Годами соседи толковали между собой: начнет он войну или все-таки не начнет? И вот он ее начал однажды в пятницу утром, когда она открыла подвальчик и реб Рефоэл встал на ступенях — вот как сейчас, — чтобы смотреть на улицу. Она увидела, что мимо бегут перепуганные насмерть люди, ненадолго останавливаются, говорят между собой и бегут дальше. Она больше не могла выносить молчания Рефоэла и спросила его, что происходит? И почему он всегда стоит безмолвно, как в молитве восемнадцати благословений, даже когда не молится?
Он вынул руки из рукавов и сказал, что началась война.
Для того чтобы реб Рефоэл вынул руки из рукавов и сказал слово, должна была начаться война.
После этого она видела, как женщина рвала волосы на голове и кричала посреди улицы, что ее сын отправляется на фронт. Его отец так же ушел на предыдущую войну и не вернулся. «Я не переживу второй войны!» — кричала эта еврейка.
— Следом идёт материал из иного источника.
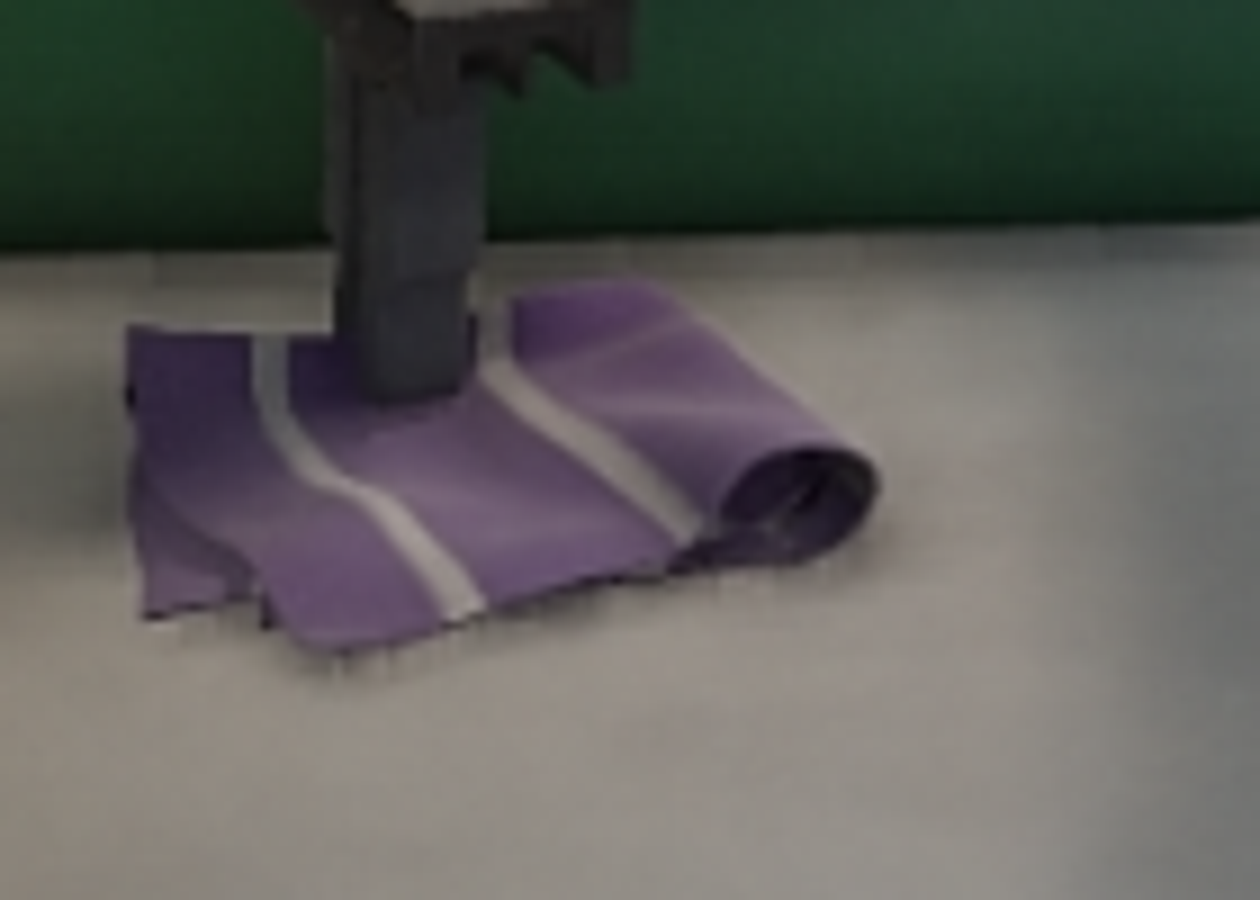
Только тогда мама по-настоящему поняла, что происходит. Она поднялась, оставила Рефоэла в подвальчике, а сама отправилась на кладбище молить умершего за своего сына. Она растянулась во весь рост на могиле первого мужа и кричала, чтобы он защитил их мальчика. Его дети от первой жены не служили в армии, так пусть похлопочет на небесах, чтобы их общий сын не служил тоже. Ее мытарства должны быть зачтены ей как заслуги, уверяла она. Пусть будут свидетелями ворота, в которых она торговала годами, что каждую пятницу вечером, как только синагогальный служка трижды стучал деревянным молотком, она бросала свой заработок и шла благословлять субботние свечи.
Всевышний услышал ее молитвы — ее сын не успел пойти в армию. Не прошло и двух недель, как война закончилась. Мама прекрасно знала, что особенно радоваться нечему. В других странах война только началась, и евреи там тяжко страдают. Но в Вильну вошли русские, тепло одетые, не босые, как двадцать лет назад. Она считала, что, раз они тепло одеты и разъезжают по городу, вооруженные до зубов, можно успокоиться. Она горько ошибалась. Начался голод, выстроились длинные очереди за хлебом, и еврейские торговцы ходили по городу так, словно переживали непреходящее солнечное затмение.